The consultant recommended against a blanket systemwide burying program given the aggregate cost and uncertain return, but identified a number of strategic conversions where benefits were compelling. “We are not currently recommending that Austin Energy undertake a system wide undergrounding of the overhead distribution system,” Muir told the committee, while noting the utility could pursue targeted areas where conversions align with other public works or provide outsized resilience gains.
Tradeoffs and alternatives
Staff emphasized that undergrounding is one tool in a broader distribution‑resiliency portfolio. Austin Energy will present a complementary overhead hardening study in May; that analysis is expected to identify lower‑cost measures (for example covered conductor, targeted pole and equipment upgrades, and sectionalization/automation) that can deliver resilience benefits in many locations without full burial.
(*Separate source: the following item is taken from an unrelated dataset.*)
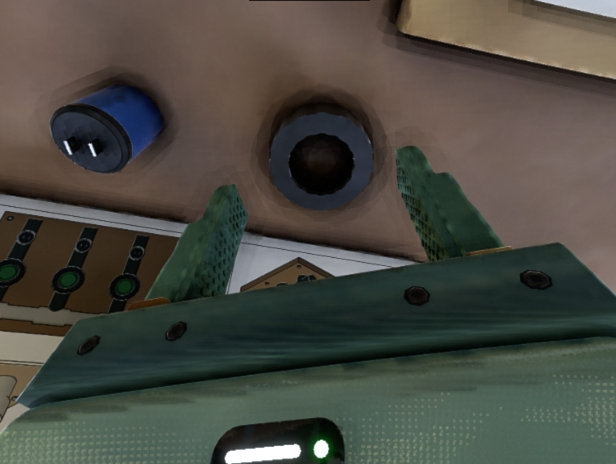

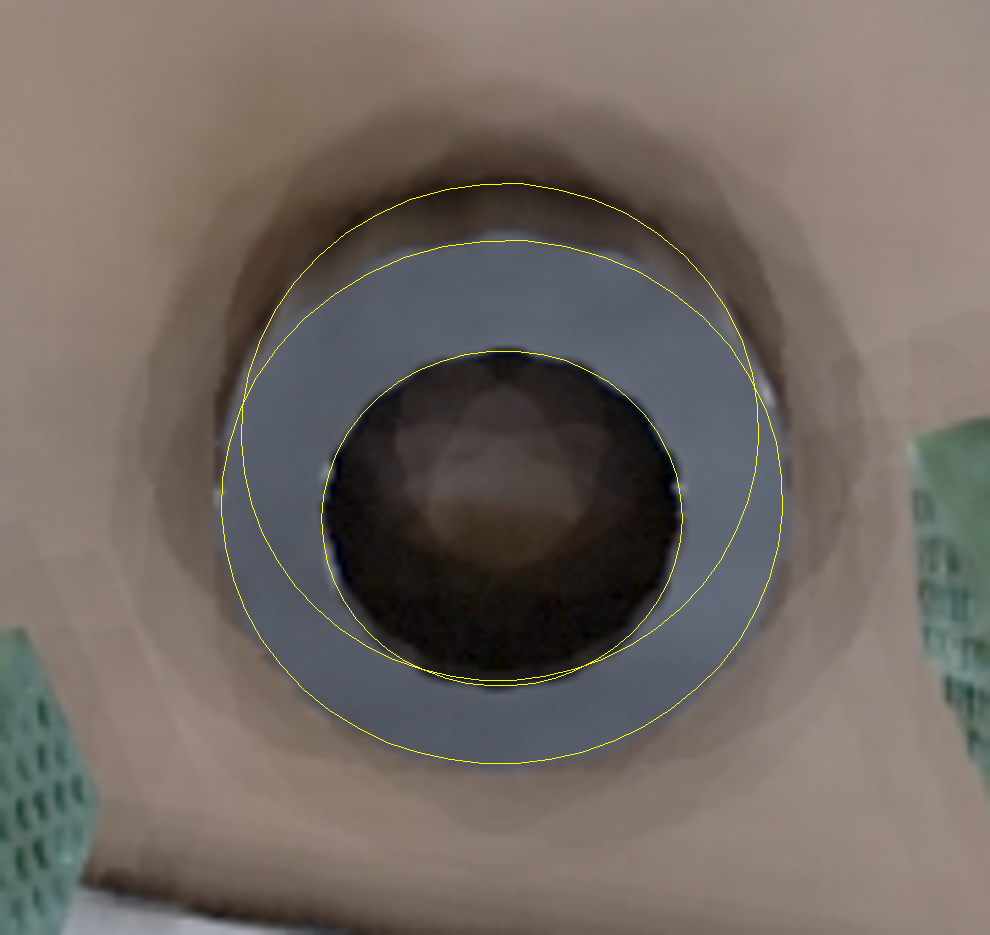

“We will continue to examine where strategic underground conversions make sense,” said Lisa Martin, Austin Energy chief operating officer, and she added the utility will combine the consultant results, the overhead hardening study and stakeholder input to form a comprehensive distribution resiliency plan later this year.
Coordination and next steps
Council members pressed staff to overlay the consultant’s 33 high‑benefit sections with planned City projects — including Project Connect, mobility corridors and water‑oriented construction — to seize “dig once” opportunities and reduce incremental costs. Staff said such coordination is already underway through city permitting and utility coordination channels and that they will share the candidate sections with councilmembers for review.
The utility also signaled it may propose pilot underground conversions in a small number of strategic locations and continue its standard that requires or incentivizes underground service design in many new developments.
What committee members asked and what staff said
Committee members raised wildfire risk, telecommunications relocation costs, and the potential to prioritize corridors that support mobility and redevelopment. Staff said telecom attachers are legally required to pay relocation costs under the city’s design criteria and that telecom coordination frequently contributes to schedule and cost uncertainty. On wildfire, staff said conversions and alternative hardening measures will both be examined to reduce ignition risk and improve post‑event restoration.
Where this goes from here
Austin Energy will combine these underground feasibility findings with an overhead hardening study due in May, refine candidate sections for targeted underground conversions, seek stakeholder input, and return later this year with a multi‑year distribution resiliency plan that includes near‑term priorities and possible pilot projects.
Ending: The study frames undergrounding as an important but expensive resilience tool. Staff and the consultant recommended a measured approach — prioritize conversions where technical conditions, environmental permitting risks and coordination opportunities with other city projects make burial practical and cost‑effective, and consider shorter‑term hardening or automation steps where undergrounding is not the best near‑term option.